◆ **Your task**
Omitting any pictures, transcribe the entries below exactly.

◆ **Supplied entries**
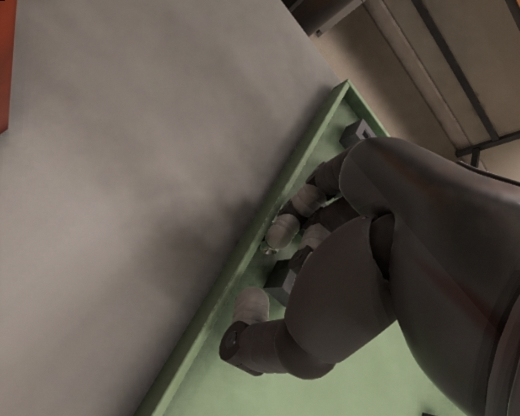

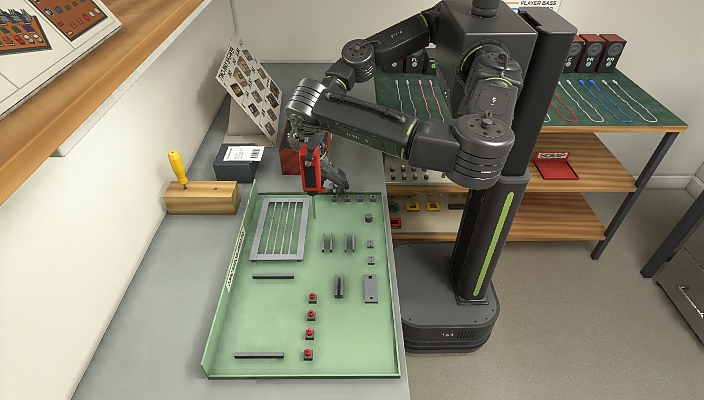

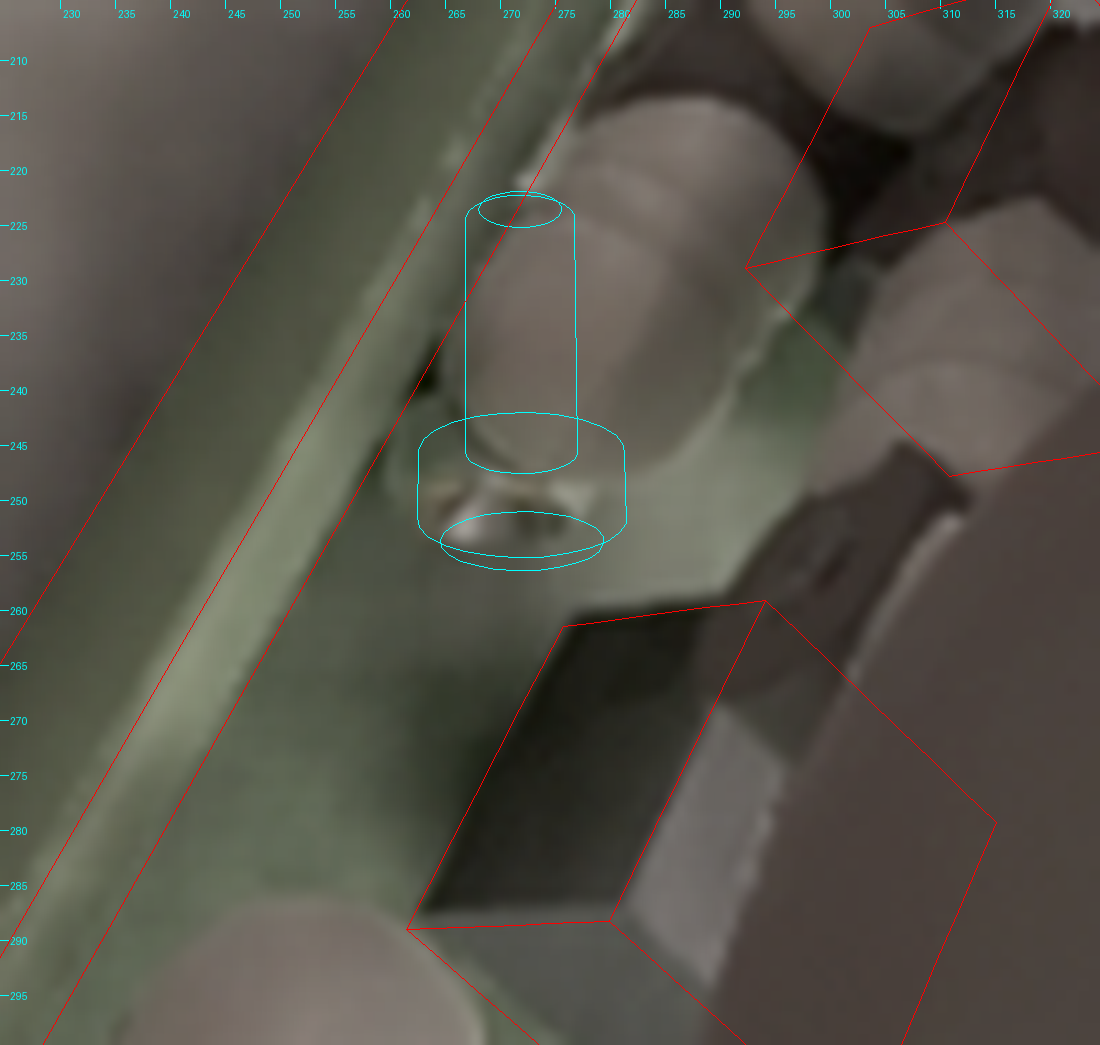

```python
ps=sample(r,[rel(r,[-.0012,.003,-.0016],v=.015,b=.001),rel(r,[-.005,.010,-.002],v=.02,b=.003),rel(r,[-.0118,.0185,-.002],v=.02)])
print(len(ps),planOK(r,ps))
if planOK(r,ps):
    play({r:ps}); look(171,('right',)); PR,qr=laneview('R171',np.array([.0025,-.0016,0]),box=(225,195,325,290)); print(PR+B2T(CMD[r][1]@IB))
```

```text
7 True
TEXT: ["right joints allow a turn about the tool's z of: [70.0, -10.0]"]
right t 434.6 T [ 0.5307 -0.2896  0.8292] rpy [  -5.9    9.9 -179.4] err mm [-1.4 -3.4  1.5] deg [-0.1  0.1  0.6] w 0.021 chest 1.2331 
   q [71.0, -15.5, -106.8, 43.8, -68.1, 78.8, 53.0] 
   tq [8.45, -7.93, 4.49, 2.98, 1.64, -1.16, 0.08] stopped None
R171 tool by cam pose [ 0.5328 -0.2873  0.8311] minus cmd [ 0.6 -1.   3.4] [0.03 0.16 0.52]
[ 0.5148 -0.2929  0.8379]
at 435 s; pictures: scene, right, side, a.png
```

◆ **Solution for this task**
```python
ps=sample(r,[rel(r,[-.0012,.003,-.0016],v=.015,b=.001),rel(r,[-.005,.010,-.002],v=.02,b=.003),rel(r,[-.0118,.0185,-.002],v=.02)])
print(len(ps),planOK(r,ps))
if planOK(r,ps):
    play({r:ps}); look(171,('right',)); PR,qr=laneview('R171',np.array([.0025,-.0016,0]),box=(225,195,325,290)); print(PR+B2T(CMD[r][1]@IB))
```

```text
7 True
TEXT: ["right joints allow a turn about the tool's z of: [70.0, -10.0]"]
right t 434.6 T [ 0.5307 -0.2896  0.8292] rpy [  -5.9    9.9 -179.4] err mm [-1.4 -3.4  1.5] deg [-0.1  0.1  0.6] w 0.021 chest 1.2331 
   q [71.0, -15.5, -106.8, 43.8, -68.1, 78.8, 53.0] 
   tq [8.45, -7.93, 4.49, 2.98, 1.64, -1.16, 0.08] stopped None
R171 tool by cam pose [ 0.5328 -0.2873  0.8311] minus cmd [ 0.6 -1.   3.4] [0.03 0.16 0.52]
[ 0.5148 -0.2929  0.8379]
at 435 s; pictures: scene, right, side, a.png
```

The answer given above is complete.